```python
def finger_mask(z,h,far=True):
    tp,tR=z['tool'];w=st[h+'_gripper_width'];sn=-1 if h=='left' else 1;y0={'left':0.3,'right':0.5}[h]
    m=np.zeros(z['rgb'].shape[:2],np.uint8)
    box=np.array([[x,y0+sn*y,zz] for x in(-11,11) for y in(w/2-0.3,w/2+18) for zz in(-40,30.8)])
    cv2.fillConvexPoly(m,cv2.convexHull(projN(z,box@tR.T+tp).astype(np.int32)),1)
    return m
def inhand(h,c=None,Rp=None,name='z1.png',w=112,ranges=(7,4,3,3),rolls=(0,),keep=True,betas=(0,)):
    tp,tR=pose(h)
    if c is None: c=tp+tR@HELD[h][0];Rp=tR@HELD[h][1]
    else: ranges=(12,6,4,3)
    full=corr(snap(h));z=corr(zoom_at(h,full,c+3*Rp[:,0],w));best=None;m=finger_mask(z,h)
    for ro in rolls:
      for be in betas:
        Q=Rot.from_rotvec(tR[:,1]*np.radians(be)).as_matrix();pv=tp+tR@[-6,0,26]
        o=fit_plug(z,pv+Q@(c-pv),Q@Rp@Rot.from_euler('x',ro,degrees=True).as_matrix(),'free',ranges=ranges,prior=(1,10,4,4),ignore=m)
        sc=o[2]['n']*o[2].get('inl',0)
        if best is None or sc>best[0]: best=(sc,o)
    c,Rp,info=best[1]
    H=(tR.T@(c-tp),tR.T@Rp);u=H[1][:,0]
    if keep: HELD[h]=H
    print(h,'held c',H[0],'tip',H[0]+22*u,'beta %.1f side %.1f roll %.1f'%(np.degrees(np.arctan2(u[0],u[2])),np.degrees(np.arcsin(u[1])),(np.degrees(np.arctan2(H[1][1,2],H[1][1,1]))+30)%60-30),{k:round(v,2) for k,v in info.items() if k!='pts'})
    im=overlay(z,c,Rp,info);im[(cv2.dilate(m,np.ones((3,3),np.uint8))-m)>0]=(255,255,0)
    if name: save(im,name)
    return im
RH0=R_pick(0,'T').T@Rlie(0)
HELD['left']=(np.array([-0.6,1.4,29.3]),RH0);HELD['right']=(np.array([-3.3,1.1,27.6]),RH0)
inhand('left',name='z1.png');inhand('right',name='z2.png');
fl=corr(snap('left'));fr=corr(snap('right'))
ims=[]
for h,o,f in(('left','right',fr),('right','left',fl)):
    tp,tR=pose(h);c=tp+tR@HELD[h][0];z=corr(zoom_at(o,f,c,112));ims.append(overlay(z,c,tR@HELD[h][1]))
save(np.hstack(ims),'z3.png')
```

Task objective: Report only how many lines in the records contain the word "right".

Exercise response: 5